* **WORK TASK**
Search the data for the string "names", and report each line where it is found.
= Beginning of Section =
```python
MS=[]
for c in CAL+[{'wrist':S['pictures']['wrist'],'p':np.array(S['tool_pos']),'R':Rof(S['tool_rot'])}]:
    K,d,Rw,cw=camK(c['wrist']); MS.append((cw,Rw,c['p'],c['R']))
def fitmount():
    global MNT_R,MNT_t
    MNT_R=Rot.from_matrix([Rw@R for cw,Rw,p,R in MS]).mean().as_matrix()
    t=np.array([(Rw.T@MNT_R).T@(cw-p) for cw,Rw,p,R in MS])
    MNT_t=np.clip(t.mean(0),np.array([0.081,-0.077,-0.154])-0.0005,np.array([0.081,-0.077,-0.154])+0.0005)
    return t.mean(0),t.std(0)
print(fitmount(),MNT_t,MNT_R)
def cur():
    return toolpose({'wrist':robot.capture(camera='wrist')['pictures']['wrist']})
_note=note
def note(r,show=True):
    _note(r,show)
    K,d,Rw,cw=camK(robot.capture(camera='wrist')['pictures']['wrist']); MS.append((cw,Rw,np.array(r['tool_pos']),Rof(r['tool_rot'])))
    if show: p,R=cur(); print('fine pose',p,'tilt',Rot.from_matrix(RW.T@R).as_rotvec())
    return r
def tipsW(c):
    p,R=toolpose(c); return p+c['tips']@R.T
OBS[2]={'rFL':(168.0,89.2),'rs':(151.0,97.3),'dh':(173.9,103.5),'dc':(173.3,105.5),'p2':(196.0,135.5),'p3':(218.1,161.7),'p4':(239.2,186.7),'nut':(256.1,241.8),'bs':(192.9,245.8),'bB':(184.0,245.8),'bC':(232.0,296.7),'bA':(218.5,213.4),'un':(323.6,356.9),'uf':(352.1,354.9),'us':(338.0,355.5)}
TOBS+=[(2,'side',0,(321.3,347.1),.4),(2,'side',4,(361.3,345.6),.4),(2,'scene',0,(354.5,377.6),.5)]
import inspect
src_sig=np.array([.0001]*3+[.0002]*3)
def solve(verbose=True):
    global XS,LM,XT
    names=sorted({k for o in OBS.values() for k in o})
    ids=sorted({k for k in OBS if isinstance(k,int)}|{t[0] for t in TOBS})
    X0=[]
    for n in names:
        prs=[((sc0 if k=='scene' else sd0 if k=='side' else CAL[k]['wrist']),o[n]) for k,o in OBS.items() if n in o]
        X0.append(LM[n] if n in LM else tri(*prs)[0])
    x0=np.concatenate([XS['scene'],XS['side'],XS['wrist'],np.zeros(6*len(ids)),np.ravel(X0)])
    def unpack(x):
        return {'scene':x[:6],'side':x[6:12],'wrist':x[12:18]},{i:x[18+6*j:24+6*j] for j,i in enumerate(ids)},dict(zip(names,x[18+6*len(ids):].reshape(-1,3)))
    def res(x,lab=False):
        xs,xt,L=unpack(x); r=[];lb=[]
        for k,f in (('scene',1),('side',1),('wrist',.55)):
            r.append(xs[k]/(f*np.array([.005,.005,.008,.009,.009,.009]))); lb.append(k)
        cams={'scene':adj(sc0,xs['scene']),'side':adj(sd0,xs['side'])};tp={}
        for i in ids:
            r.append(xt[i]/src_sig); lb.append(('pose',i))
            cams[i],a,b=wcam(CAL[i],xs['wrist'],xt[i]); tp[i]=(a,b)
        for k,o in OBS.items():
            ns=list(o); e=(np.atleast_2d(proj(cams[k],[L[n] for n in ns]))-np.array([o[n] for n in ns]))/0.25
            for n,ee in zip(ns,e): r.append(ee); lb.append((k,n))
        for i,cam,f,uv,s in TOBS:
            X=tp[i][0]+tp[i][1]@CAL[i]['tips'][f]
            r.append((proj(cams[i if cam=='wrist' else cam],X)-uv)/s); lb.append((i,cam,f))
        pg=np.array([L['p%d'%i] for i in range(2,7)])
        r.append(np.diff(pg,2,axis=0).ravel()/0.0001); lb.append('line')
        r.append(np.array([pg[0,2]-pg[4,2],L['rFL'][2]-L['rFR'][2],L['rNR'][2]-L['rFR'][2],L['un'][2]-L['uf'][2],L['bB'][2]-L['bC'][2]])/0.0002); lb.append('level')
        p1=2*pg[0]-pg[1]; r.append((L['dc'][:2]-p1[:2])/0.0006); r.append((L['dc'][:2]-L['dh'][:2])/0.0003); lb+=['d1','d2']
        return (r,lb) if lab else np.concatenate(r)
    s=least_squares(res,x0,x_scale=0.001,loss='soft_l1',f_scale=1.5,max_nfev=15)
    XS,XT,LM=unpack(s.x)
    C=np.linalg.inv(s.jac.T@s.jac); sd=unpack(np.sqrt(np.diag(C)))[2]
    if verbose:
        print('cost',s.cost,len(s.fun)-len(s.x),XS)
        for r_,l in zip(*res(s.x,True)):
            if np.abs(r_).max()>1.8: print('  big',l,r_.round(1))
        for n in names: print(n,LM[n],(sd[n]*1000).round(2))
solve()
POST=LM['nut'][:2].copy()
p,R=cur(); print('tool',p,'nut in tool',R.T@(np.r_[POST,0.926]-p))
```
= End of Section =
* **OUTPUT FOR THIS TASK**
    names=sorted({k for o in OBS.values() for k in o})
    for n in names:
        return {'scene':x[:6],'side':x[6:12],'wrist':x[12:18]},{i:x[18+6*j:24+6*j] for j,i in enumerate(ids)},dict(zip(names,x[18+6*len(ids):].reshape(-1,3)))
        for n in names: print(n,LM[n],(sd[n]*1000).round(2))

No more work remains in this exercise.